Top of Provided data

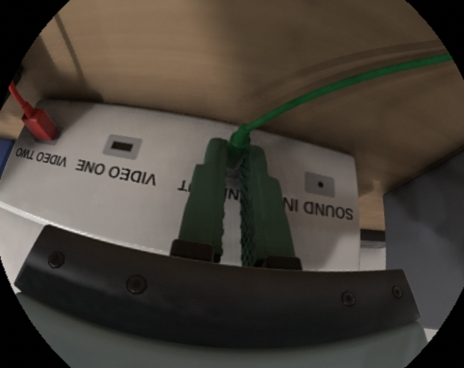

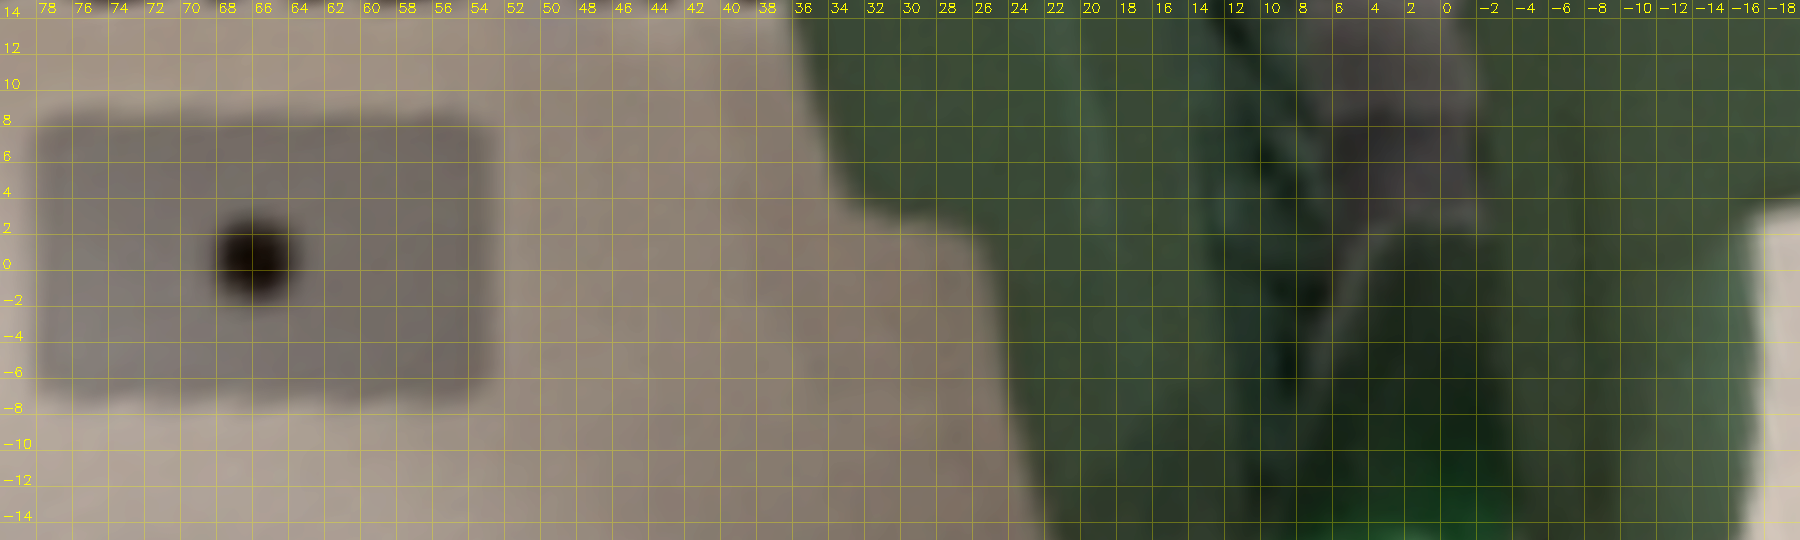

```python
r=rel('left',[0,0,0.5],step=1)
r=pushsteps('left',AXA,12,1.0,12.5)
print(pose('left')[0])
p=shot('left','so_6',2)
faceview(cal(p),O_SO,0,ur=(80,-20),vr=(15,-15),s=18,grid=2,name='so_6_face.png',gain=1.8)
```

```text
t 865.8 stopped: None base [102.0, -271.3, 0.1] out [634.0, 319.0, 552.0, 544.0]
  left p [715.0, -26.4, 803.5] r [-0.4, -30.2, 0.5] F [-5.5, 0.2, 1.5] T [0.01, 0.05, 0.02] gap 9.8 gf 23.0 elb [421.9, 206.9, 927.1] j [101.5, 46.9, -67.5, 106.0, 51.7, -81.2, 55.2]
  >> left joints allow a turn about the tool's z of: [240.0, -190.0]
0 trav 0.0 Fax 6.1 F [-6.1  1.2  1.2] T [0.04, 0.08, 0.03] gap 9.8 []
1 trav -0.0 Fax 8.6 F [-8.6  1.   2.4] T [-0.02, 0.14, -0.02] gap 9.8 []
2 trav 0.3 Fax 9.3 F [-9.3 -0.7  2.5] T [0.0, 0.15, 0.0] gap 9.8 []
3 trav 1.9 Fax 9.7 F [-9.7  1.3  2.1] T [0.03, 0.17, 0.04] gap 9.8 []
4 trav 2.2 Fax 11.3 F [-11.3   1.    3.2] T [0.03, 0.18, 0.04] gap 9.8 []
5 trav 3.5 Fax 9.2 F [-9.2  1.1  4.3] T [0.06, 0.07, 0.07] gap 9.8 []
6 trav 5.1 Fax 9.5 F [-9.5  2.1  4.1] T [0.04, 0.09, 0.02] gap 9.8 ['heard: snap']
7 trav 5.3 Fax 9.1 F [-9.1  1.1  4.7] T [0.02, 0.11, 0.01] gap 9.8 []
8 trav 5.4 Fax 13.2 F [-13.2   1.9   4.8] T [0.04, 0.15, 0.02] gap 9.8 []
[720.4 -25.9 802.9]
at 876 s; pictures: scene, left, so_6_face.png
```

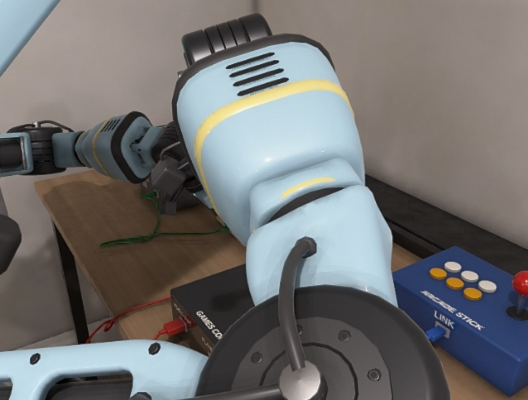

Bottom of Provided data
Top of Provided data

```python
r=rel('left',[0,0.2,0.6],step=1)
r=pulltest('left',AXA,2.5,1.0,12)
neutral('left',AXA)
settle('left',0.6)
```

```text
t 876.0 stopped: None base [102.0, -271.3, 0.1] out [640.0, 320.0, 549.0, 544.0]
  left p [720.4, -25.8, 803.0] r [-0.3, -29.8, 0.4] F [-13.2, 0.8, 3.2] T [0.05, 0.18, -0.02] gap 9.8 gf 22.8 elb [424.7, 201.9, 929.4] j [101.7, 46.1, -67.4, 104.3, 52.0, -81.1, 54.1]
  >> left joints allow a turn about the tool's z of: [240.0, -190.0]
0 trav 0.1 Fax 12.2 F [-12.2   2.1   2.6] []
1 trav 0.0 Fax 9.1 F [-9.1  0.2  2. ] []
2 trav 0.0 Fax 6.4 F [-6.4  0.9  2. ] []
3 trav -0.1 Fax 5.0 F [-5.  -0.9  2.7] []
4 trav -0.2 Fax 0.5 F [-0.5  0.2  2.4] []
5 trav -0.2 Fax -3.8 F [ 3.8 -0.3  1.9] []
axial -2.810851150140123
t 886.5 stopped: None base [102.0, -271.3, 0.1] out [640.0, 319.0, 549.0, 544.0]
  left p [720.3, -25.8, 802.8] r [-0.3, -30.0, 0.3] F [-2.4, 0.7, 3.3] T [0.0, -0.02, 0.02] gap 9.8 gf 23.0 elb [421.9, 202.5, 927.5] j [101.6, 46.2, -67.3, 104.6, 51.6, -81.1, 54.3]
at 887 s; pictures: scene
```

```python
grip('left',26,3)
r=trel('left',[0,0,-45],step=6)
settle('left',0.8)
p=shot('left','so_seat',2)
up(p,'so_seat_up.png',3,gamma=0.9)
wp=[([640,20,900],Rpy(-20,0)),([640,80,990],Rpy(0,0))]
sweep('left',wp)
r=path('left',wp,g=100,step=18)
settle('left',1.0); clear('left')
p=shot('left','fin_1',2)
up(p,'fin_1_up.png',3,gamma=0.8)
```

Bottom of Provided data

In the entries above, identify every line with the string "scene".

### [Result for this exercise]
at 876 s; pictures: scene, left, so_6_face.png
at 887 s; pictures: scene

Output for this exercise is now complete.